As shown in fig. 7, the magnetic direction of the middle layer 73 of the three-layer Halbach array magnetic ring 71 on the male surface and the middle layer 73 of the three-layer Halbach array magnetic ring 72 on the female surface of the Halbach array shaft 7 on the female surface and the axial direction of the turbine shaft 3 form a right angle, and the dense magnetic lines of force of the air gap between the female surface and the male surface are attracted by the turbine 2 made of magnetic conductive material and pass through the conductive circular ring piece 5.
As shown in fig. 8, the material of the turbine shaft 3 and the head housing 1 is a yoke, and the arrows of the turbine shaft 3 and the head housing 1 indicate the magnetic directions in the turbine shaft 3 and the head housing 1.
As shown in fig. 9, the magnetic directions of the middle layer 73 of the male three-layer Halbach array magnetic ring 71 and the female three-layer Halbach array magnetic ring 72 of the Halbach array bearing 7 are parallel to the axial direction of the turbine shaft 3 in the same plane, and the end surface of the Halbach array bearing 7 adjacent to the magnetic conductive material turbine 2 emits light
The magnetic lines of force of which are attracted by the turbine 2 of magnetically conductive material through the conductive segments 5.
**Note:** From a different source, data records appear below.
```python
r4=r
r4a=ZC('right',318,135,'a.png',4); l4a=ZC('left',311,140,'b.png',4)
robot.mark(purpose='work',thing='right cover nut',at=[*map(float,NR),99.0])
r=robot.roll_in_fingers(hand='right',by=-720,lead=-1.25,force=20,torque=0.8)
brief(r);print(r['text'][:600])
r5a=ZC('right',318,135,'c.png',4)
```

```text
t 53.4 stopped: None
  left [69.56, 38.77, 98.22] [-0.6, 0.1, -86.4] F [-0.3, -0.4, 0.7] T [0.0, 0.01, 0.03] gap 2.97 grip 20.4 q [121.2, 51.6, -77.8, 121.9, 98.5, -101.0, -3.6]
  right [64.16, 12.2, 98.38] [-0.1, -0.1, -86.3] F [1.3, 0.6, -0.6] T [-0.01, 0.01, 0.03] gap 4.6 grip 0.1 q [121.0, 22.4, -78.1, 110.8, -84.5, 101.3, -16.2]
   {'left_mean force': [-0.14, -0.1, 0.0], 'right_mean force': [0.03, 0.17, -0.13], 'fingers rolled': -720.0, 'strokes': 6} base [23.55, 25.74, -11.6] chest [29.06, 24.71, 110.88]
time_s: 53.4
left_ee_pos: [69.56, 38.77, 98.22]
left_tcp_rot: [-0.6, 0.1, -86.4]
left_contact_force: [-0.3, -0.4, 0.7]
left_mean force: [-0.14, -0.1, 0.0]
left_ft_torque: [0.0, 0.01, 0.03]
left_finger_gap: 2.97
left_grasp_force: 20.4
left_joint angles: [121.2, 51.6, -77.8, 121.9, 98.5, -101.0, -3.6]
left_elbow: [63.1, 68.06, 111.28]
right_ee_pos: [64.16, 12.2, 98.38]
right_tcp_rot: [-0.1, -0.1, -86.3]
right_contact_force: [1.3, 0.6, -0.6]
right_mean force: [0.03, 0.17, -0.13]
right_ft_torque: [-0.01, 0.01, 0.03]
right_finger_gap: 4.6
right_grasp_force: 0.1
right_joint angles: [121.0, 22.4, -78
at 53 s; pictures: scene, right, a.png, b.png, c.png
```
The material of the magnetic conductive material turbine 2 is yoke iron or magnet as shown in fig. 4-9, and the material of the magnetic conductive material turbine 2 is one of Halbach array magnet turbines as shown in fig. 10-15. The yoke iron, the magnet or the Halbach array magnet turbine guides magnetic lines to penetrate through the conductive circular ring piece 5, and the yoke iron is made of materials combining the turbine shaft 3 and the machine head shell 1, so that the magnetic lines penetrating through the conductive circular ring piece 5 can form a loop.
All features disclosed in this specification may be combined in any combination, except features that are mutually exclusive. Any feature disclosed in this specification (including any accompanying claims, abstract and drawings) may be replaced by alternative features serving equivalent or similar purposes. That is, unless expressly stated otherwise, each feature is only an example of a generic series of equivalent or similar features. The above description is only for the purpose of illustrating the preferred embodiments of the present invention and is not to be construed as limiting the invention, and any modifications, equivalents and improvements made within the spirit and principle of the present invention are intended to be included within the scope of the present invention.